Although the patient was initially treated with conservative therapy consisting of bed rest, intravenous fluid infusion, and oral analgesics, she did not respond sufficiently to the conservative therapy. The patient recovered well after the administration of 12 cc of autologous epidural blood patch, and she was able to lead a normal life. Brain MRI revealed some resolution of meningeal enhancement 3 days after epidural blood patching.

DISCUSSION

SIHs are rarely encountered in neurological practice. However, there have been numerous reports of SIH over the last decade, and it is now a well-known disease entity. The classical diagnostic triad of SIH includes postural headache, diffuse pachymeningeal gadolinium enhancement, and low CSF opening pressure, below 60 mmH2O9). There have been many recent reports concerning several variant types of clinical manifestations of SIH, including (1) normal range of CSF opening pressures with typical postural headache and diffuse pachymeningeal enhancement on MRI, (2) absence of diffuse pachymeningeal gadolinium enhancement with the presence of low CSF pressure and typical clinical manifestations, and (3) absence of headaches despite low CSF pressure and the presence of diffuse pachymeningeal gadolinium enhancement8,10-12).

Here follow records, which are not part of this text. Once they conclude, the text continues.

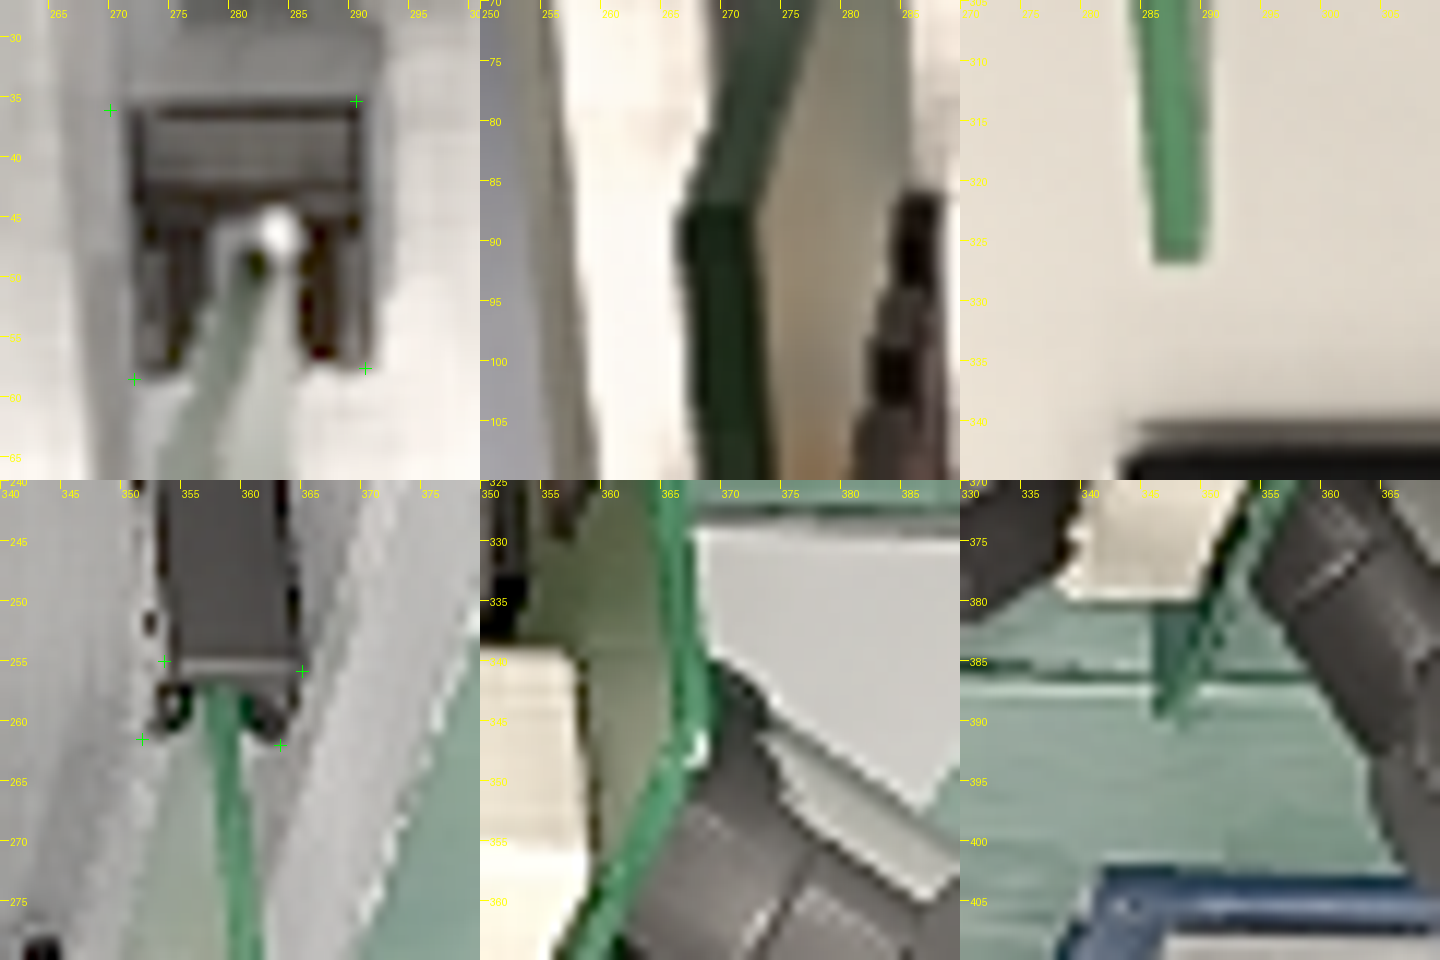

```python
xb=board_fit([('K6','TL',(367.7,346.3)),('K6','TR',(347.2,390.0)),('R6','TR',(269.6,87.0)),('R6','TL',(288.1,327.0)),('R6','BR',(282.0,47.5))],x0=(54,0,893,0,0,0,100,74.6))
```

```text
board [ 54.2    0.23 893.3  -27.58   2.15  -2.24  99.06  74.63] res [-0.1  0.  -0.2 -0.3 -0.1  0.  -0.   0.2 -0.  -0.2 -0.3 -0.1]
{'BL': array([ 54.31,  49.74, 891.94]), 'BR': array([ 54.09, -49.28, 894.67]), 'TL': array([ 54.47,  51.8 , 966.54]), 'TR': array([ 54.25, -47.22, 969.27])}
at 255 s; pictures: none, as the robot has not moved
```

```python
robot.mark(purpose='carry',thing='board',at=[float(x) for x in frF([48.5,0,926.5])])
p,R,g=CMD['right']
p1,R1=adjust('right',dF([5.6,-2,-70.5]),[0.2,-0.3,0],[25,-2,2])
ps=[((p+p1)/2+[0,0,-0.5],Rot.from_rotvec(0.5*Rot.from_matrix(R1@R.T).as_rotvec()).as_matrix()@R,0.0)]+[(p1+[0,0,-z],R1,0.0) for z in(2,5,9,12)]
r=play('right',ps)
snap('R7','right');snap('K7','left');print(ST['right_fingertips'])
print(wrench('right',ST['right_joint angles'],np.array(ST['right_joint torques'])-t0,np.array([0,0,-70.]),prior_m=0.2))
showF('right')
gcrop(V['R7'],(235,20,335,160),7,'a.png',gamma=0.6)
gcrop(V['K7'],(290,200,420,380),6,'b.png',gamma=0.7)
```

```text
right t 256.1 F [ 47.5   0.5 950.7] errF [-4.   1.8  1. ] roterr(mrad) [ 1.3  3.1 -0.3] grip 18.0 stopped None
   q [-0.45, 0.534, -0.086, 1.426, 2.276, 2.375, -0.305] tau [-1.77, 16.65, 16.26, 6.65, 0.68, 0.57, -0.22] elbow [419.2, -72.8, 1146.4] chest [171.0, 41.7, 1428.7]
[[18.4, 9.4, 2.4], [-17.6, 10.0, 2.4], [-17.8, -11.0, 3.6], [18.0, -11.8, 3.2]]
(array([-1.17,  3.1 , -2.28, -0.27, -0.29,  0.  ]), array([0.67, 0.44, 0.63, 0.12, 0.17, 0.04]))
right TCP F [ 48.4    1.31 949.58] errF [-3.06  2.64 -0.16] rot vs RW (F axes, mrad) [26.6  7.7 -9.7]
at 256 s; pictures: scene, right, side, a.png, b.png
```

SIH patients exhibit a wide variety of symptoms in addition to headache with postural change, including nausea, vomiting, nuchal pain, pain in the interscapular area, blurred vision, tinnitus, dizziness, nystagmus, ear fullness, photophobia, and phonophobia. It was reported that the headache could be non-postural5,6), or even absent11) in SIH patients. In our series, we also had a patient whose headache was the chronic lingering type. However, the possibility of SIH could not be completely ruled solely on the basis of the non-postural nature of the headache. In the previous reports, patients with non-postural headaches showed gradual improvement with conservative therapy6).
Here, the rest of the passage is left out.